威勢のいい呼び声を聞きながら店々を見て歩いていると、おじさんが漬物樽から何やら取り出しているのが目に入った。看板もないし、お店というんじゃなく、ちょっと長机を出してきて勝手に売っているみたいな、そんな一角だった。
「それ、何ですか?」と尋ねると、おじさんは「かぶらずし」と、ぶっきらぼうに言った。売り物じゃないのかな。それともひやかしだと思われたのかもしれない。こういうときわたしはすぐに怯んでしまうのだけど、それがなんなのか本当に興味があった。

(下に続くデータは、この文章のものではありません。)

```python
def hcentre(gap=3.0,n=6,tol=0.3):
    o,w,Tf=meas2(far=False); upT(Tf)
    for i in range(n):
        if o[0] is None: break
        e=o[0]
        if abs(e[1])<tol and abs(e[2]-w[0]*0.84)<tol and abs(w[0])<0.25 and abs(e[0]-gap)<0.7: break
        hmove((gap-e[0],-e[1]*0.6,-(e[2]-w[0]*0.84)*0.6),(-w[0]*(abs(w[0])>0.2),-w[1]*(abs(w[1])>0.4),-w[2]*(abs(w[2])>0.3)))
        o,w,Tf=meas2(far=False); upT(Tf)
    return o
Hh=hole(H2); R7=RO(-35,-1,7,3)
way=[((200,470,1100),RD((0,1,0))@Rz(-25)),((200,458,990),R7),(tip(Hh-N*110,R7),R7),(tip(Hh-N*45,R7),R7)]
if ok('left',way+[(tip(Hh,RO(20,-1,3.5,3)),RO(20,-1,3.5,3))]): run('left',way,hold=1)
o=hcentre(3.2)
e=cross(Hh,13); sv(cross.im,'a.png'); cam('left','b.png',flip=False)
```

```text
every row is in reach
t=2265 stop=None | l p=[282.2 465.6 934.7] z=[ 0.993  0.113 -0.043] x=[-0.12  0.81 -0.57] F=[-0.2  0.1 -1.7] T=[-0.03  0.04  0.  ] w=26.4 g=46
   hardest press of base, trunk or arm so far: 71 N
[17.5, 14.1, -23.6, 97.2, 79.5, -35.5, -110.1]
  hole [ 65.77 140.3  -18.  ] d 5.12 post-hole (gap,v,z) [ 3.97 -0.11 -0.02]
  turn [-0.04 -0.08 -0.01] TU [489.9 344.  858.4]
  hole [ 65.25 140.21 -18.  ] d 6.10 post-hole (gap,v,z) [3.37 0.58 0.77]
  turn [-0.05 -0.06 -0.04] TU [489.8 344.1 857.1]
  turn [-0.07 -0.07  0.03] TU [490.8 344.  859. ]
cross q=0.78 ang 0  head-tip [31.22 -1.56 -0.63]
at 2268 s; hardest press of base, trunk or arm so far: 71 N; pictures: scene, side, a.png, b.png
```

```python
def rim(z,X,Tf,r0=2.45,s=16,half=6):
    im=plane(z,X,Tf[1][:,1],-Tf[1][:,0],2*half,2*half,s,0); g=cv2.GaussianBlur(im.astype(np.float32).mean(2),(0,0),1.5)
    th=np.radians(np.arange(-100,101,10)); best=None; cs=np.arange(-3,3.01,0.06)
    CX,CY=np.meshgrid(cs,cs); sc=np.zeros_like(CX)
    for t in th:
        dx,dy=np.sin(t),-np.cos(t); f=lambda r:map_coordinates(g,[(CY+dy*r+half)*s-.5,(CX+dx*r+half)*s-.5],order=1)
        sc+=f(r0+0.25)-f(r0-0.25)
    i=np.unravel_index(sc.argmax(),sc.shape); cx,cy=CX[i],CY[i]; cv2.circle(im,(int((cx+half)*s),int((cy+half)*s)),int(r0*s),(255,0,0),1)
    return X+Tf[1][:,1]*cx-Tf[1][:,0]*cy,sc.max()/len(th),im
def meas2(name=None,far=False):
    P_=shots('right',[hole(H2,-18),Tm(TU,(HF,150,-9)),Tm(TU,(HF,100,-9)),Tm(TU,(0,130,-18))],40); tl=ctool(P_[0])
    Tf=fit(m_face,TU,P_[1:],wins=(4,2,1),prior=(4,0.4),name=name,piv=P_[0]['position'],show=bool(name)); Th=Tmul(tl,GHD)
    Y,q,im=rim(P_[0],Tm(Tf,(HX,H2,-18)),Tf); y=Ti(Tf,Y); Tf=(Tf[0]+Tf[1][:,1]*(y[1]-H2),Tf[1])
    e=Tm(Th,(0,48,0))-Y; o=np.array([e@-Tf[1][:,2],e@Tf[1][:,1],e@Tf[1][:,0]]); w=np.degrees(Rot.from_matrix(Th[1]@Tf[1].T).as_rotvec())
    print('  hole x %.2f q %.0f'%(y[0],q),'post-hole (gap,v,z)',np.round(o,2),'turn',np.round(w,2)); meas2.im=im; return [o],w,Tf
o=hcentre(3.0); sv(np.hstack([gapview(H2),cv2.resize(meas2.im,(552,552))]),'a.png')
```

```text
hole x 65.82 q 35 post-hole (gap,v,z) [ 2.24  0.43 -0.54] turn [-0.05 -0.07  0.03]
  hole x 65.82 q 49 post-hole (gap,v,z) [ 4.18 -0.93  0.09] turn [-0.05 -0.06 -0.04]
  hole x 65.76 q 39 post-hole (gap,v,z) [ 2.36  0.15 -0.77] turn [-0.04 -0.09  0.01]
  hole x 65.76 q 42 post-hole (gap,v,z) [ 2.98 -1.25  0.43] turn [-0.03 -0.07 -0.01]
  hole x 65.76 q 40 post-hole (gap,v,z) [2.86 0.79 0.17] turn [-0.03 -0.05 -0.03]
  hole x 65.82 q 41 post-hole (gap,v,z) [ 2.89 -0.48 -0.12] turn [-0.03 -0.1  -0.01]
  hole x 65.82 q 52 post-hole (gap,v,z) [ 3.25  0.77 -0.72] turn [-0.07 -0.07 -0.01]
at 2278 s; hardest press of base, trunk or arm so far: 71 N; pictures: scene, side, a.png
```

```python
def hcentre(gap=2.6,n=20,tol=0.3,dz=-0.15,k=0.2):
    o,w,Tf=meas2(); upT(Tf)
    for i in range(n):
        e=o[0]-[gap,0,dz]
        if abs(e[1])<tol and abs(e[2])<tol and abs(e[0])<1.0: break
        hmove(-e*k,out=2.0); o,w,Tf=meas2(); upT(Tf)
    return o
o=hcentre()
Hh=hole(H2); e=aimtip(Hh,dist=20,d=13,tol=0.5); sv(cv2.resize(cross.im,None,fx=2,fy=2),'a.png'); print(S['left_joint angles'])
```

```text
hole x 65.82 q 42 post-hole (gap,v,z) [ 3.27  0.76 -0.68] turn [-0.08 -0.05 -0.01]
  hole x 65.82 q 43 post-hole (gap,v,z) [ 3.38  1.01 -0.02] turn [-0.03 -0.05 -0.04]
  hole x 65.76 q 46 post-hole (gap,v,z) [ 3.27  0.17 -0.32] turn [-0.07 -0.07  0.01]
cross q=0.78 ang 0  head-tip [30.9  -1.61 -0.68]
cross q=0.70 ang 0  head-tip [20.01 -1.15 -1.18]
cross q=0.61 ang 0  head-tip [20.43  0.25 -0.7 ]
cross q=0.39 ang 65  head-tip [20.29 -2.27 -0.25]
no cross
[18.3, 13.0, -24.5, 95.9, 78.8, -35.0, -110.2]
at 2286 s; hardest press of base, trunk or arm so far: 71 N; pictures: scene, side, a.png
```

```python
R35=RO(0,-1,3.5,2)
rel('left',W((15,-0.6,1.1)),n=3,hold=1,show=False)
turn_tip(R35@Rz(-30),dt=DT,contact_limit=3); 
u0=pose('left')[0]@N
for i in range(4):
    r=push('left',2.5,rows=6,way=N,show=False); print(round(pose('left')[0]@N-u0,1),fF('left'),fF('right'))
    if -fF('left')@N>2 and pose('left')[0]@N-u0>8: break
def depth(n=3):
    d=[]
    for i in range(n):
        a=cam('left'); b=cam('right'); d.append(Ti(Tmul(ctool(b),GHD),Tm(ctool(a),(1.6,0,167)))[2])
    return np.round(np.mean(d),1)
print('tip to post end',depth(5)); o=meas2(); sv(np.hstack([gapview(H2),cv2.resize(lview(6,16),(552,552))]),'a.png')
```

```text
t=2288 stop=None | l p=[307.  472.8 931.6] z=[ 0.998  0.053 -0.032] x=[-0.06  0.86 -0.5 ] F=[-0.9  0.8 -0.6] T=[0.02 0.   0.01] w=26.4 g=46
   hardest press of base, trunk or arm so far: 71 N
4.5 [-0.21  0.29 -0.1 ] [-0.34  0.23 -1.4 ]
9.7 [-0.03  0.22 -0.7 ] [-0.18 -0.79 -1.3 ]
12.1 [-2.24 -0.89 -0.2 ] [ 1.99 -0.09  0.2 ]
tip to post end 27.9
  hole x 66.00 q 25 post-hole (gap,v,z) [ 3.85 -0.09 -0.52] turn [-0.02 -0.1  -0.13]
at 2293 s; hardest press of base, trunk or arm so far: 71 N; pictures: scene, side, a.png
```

おじさんは漬物樽に入った白くてまあるい、お餅のようにも見える何かをビニール袋にひとつずつ入れていく。「すし」かあ。わたしがあんまり好きじゃないものかしら。発酵させたすっぱい魚は苦手なのだ。それでもわたしは突っ立ってしばらく見ていた。
「かぶに、ブリを挟んで発酵させたやつなの」
「ブリ? この中にブリが入ってるの?」
おじさんは丁寧に手をひらいた。近づいてみると、かぶにはハンバーガーのような切り込みが入っていて、うすピンク色のものが挟まっていた。
「へえ。ひとつください」
思わず言うと、おじさんは、よしよし、みたいな顔をしてうなずき、「ケーキみたいに、こうして切って食べるのよ」と、右手を包丁に見立てて教えてくれる。
「わかった」
わたしは子どもみたいにうなずいて、それをカバンにしまう。600円か800円だった。いったいどんな味なのかまったくわからないまま、東京に帰った。